CODEWITHSUNDEEP
c
Tom
Tom

Reputation: 125

C programming doubts- function call inside function call

#include<stdio.h>

find(int x, int y)
{
    return((x<y)?0:(x-y));
}

int main(void) 
{
   int a=find(5,find(5,4));
   printf("%d",a);

   return 0;
}

The above program gives output as 4. I ran with different values and learnt that the code snippet is to find minumum of two numbers. But, I can't seem to understand how it is working. Can someone explain it for me? I know how the ternary operator works, I didn't get the function call inside function call part.

Upvotes: 2

Views: 185

Answers (4)

mfs
mfs

Reputation: 4074

Try to break it.
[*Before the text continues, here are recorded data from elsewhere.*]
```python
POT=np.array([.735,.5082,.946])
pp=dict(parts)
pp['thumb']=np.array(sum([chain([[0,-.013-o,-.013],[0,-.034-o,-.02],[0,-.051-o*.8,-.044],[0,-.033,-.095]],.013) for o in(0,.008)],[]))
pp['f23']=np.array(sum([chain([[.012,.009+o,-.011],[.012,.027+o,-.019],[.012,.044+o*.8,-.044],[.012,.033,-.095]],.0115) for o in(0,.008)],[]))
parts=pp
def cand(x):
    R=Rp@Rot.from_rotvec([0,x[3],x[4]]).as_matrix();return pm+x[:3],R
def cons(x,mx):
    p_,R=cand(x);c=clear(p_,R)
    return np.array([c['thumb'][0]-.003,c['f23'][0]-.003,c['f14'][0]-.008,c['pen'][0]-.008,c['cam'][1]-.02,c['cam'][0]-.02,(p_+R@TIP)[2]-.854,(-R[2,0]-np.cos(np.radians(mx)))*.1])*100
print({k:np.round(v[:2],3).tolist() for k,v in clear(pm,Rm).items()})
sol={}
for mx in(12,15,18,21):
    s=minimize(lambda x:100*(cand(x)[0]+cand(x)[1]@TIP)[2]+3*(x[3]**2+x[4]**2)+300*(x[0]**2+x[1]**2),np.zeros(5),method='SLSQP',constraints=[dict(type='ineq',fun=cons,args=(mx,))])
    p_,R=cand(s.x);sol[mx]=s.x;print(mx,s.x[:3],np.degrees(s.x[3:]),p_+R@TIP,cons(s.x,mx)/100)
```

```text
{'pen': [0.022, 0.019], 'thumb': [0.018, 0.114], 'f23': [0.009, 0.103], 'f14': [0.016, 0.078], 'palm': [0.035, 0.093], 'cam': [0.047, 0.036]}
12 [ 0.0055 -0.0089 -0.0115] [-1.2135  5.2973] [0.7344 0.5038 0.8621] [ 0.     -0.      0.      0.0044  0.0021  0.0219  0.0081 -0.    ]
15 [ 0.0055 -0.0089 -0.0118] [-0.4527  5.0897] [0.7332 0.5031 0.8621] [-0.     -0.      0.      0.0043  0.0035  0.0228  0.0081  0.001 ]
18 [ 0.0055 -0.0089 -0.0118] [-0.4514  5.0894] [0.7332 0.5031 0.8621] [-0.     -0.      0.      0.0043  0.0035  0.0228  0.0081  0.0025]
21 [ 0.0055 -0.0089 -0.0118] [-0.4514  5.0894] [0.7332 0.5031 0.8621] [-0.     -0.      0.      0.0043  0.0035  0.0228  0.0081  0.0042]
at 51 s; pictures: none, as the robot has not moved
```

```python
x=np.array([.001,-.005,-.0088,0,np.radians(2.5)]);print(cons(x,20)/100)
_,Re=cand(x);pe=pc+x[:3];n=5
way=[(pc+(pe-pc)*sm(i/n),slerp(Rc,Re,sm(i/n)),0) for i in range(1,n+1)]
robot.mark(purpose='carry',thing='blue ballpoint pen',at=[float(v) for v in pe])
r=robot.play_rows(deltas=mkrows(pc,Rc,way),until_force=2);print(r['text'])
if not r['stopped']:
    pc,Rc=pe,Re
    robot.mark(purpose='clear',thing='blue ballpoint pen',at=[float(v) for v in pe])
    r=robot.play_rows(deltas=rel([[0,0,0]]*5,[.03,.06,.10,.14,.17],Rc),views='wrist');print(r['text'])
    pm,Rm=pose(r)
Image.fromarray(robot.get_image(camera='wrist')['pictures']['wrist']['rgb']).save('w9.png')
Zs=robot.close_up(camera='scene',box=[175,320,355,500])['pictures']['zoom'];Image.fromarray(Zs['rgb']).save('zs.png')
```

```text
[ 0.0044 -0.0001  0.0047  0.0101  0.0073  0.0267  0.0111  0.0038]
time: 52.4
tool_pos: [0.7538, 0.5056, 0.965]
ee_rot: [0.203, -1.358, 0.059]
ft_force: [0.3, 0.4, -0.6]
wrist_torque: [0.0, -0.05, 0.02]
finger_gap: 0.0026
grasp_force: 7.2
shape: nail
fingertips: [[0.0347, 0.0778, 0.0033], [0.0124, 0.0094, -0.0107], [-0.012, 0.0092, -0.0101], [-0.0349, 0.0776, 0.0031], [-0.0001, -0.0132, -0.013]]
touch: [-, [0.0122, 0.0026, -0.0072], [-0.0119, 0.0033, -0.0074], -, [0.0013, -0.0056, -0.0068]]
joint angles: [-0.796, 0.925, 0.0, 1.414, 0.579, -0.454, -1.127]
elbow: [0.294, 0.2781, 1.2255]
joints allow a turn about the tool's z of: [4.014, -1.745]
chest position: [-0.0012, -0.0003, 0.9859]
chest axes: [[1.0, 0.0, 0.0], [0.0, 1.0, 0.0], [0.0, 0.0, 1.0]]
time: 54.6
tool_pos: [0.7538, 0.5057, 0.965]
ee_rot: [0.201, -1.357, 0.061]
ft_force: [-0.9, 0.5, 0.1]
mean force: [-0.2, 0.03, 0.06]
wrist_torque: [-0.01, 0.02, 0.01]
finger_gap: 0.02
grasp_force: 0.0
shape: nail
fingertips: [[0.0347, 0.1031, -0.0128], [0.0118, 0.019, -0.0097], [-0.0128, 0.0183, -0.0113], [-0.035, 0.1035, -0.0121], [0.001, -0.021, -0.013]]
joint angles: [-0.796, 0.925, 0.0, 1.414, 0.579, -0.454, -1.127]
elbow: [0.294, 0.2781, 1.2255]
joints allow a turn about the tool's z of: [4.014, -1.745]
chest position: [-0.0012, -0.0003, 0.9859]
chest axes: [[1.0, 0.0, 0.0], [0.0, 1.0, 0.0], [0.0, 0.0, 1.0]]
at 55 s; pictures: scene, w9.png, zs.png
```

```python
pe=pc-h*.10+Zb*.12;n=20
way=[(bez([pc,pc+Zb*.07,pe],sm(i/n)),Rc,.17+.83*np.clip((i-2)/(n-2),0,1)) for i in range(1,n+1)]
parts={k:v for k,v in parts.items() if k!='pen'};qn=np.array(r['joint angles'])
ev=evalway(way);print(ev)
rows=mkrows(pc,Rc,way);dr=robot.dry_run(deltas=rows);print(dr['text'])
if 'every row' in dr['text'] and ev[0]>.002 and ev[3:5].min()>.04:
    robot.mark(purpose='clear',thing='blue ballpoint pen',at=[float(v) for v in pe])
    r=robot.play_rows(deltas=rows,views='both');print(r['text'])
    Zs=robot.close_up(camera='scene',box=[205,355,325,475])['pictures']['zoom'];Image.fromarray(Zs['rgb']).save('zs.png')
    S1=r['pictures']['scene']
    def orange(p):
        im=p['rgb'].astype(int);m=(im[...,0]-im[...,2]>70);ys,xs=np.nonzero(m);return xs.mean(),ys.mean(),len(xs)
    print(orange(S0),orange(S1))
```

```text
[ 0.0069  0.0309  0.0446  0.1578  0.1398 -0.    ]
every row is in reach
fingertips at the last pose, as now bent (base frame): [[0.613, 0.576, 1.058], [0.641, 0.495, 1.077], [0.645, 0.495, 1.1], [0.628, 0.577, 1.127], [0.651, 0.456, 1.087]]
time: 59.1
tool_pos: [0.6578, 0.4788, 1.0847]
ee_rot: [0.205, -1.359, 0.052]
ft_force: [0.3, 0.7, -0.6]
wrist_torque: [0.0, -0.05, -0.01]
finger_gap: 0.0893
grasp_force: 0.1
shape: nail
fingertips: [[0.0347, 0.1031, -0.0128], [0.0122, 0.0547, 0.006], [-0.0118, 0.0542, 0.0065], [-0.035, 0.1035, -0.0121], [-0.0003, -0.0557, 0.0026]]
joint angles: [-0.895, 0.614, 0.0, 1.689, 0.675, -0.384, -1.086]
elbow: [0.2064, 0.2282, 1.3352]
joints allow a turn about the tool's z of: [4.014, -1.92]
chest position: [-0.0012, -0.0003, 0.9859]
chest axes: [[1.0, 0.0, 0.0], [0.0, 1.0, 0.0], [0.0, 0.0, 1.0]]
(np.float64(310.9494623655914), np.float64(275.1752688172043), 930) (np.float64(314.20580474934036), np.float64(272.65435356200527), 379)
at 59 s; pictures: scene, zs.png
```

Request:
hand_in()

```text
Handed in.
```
See it this way.

when you say int a=find(5,find(5,4)); then the find function inside the find function i.e find(5,4) returns 1; Now the resultant value makes it int a=find(5, 1); And when find find(5,1); is called it returns 4 :)

Upvotes: 2

Sourav Ghosh
Sourav Ghosh

Reputation: 134286

To add to the previously given answers, it is always better to explicitly specify the return type of a function.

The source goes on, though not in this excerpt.